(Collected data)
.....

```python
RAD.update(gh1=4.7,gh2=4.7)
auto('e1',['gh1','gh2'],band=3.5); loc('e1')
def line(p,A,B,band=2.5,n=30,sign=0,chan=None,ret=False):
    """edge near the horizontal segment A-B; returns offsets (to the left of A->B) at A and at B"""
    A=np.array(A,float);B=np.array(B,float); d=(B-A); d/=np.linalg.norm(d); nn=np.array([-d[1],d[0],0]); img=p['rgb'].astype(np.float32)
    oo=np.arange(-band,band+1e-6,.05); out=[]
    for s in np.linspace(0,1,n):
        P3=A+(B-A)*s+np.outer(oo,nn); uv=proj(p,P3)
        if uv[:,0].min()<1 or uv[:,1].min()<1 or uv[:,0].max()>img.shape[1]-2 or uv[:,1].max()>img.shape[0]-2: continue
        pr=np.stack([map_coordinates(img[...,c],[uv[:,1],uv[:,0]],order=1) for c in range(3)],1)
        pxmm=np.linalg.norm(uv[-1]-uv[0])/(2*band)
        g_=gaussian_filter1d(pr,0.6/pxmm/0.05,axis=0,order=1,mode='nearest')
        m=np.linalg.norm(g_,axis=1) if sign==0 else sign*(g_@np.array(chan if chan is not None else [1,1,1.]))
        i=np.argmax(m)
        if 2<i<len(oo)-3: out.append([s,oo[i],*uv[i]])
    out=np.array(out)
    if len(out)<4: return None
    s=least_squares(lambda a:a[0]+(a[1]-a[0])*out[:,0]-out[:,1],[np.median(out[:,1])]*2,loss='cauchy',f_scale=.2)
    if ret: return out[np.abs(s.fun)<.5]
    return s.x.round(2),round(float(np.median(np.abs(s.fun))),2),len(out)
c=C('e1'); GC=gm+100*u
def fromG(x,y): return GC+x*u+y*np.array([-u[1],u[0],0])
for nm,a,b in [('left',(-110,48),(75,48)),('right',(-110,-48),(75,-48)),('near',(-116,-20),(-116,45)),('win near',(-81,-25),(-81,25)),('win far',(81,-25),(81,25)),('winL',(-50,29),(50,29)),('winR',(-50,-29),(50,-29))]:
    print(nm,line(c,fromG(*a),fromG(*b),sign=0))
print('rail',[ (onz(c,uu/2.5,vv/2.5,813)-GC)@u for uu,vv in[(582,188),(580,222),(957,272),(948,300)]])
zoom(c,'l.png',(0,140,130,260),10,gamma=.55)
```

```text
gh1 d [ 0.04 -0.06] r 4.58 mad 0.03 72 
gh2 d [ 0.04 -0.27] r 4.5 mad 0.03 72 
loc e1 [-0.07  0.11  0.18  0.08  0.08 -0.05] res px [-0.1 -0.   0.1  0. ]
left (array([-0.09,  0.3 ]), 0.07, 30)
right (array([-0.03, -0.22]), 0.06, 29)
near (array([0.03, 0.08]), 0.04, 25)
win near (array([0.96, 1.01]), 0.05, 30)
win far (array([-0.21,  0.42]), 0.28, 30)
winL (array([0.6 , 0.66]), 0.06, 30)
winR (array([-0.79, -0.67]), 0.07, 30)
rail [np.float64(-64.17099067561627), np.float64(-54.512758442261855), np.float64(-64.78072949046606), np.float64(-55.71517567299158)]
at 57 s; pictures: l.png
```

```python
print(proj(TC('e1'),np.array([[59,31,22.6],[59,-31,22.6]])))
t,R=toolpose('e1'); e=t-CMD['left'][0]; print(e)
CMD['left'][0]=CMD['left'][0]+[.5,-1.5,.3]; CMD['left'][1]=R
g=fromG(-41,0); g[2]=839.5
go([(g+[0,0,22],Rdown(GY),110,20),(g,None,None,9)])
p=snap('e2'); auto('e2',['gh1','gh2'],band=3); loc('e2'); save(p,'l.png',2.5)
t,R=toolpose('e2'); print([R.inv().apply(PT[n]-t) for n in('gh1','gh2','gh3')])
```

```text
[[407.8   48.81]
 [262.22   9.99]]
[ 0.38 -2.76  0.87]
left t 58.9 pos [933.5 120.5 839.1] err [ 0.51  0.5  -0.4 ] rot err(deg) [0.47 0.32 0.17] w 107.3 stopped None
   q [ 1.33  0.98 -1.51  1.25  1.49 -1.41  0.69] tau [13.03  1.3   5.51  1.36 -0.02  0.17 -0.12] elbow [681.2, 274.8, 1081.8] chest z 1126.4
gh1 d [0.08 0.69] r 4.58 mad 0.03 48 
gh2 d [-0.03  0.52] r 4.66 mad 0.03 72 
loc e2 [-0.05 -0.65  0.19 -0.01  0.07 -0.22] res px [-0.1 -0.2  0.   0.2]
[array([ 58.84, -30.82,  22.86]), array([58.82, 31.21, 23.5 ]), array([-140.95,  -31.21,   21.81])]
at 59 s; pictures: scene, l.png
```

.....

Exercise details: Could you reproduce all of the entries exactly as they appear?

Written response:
```python
RAD.update(gh1=4.7,gh2=4.7)
auto('e1',['gh1','gh2'],band=3.5); loc('e1')
def line(p,A,B,band=2.5,n=30,sign=0,chan=None,ret=False):
    """edge near the horizontal segment A-B; returns offsets (to the left of A->B) at A and at B"""
    A=np.array(A,float);B=np.array(B,float); d=(B-A); d/=np.linalg.norm(d); nn=np.array([-d[1],d[0],0]); img=p['rgb'].astype(np.float32)
    oo=np.arange(-band,band+1e-6,.05); out=[]
    for s in np.linspace(0,1,n):
        P3=A+(B-A)*s+np.outer(oo,nn); uv=proj(p,P3)
        if uv[:,0].min()<1 or uv[:,1].min()<1 or uv[:,0].max()>img.shape[1]-2 or uv[:,1].max()>img.shape[0]-2: continue
        pr=np.stack([map_coordinates(img[...,c],[uv[:,1],uv[:,0]],order=1) for c in range(3)],1)
        pxmm=np.linalg.norm(uv[-1]-uv[0])/(2*band)
        g_=gaussian_filter1d(pr,0.6/pxmm/0.05,axis=0,order=1,mode='nearest')
        m=np.linalg.norm(g_,axis=1) if sign==0 else sign*(g_@np.array(chan if chan is not None else [1,1,1.]))
        i=np.argmax(m)
        if 2<i<len(oo)-3: out.append([s,oo[i],*uv[i]])
    out=np.array(out)
    if len(out)<4: return None
    s=least_squares(lambda a:a[0]+(a[1]-a[0])*out[:,0]-out[:,1],[np.median(out[:,1])]*2,loss='cauchy',f_scale=.2)
    if ret: return out[np.abs(s.fun)<.5]
    return s.x.round(2),round(float(np.median(np.abs(s.fun))),2),len(out)
c=C('e1'); GC=gm+100*u
def fromG(x,y): return GC+x*u+y*np.array([-u[1],u[0],0])
for nm,a,b in [('left',(-110,48),(75,48)),('right',(-110,-48),(75,-48)),('near',(-116,-20),(-116,45)),('win near',(-81,-25),(-81,25)),('win far',(81,-25),(81,25)),('winL',(-50,29),(50,29)),('winR',(-50,-29),(50,-29))]:
    print(nm,line(c,fromG(*a),fromG(*b),sign=0))
print('rail',[ (onz(c,uu/2.5,vv/2.5,813)-GC)@u for uu,vv in[(582,188),(580,222),(957,272),(948,300)]])
zoom(c,'l.png',(0,140,130,260),10,gamma=.55)
```

```text
gh1 d [ 0.04 -0.06] r 4.58 mad 0.03 72 
gh2 d [ 0.04 -0.27] r 4.5 mad 0.03 72 
loc e1 [-0.07  0.11  0.18  0.08  0.08 -0.05] res px [-0.1 -0.   0.1  0. ]
left (array([-0.09,  0.3 ]), 0.07, 30)
right (array([-0.03, -0.22]), 0.06, 29)
near (array([0.03, 0.08]), 0.04, 25)
win near (array([0.96, 1.01]), 0.05, 30)
win far (array([-0.21,  0.42]), 0.28, 30)
winL (array([0.6 , 0.66]), 0.06, 30)
winR (array([-0.79, -0.67]), 0.07, 30)
rail [np.float64(-64.17099067561627), np.float64(-54.512758442261855), np.float64(-64.78072949046606), np.float64(-55.71517567299158)]
at 57 s; pictures: l.png
```

```python
print(proj(TC('e1'),np.array([[59,31,22.6],[59,-31,22.6]])))
t,R=toolpose('e1'); e=t-CMD['left'][0]; print(e)
CMD['left'][0]=CMD['left'][0]+[.5,-1.5,.3]; CMD['left'][1]=R
g=fromG(-41,0); g[2]=839.5
go([(g+[0,0,22],Rdown(GY),110,20),(g,None,None,9)])
p=snap('e2'); auto('e2',['gh1','gh2'],band=3); loc('e2'); save(p,'l.png',2.5)
t,R=toolpose('e2'); print([R.inv().apply(PT[n]-t) for n in('gh1','gh2','gh3')])
```

```text
[[407.8   48.81]
 [262.22   9.99]]
[ 0.38 -2.76  0.87]
left t 58.9 pos [933.5 120.5 839.1] err [ 0.51  0.5  -0.4 ] rot err(deg) [0.47 0.32 0.17] w 107.3 stopped None
   q [ 1.33  0.98 -1.51  1.25  1.49 -1.41  0.69] tau [13.03  1.3   5.51  1.36 -0.02  0.17 -0.12] elbow [681.2, 274.8, 1081.8] chest z 1126.4
gh1 d [0.08 0.69] r 4.58 mad 0.03 48 
gh2 d [-0.03  0.52] r 4.66 mad 0.03 72 
loc e2 [-0.05 -0.65  0.19 -0.01  0.07 -0.22] res px [-0.1 -0.2  0.   0.2]
[array([ 58.84, -30.82,  22.86]), array([58.82, 31.21, 23.5 ]), array([-140.95,  -31.21,   21.81])]
at 59 s; pictures: scene, l.png
```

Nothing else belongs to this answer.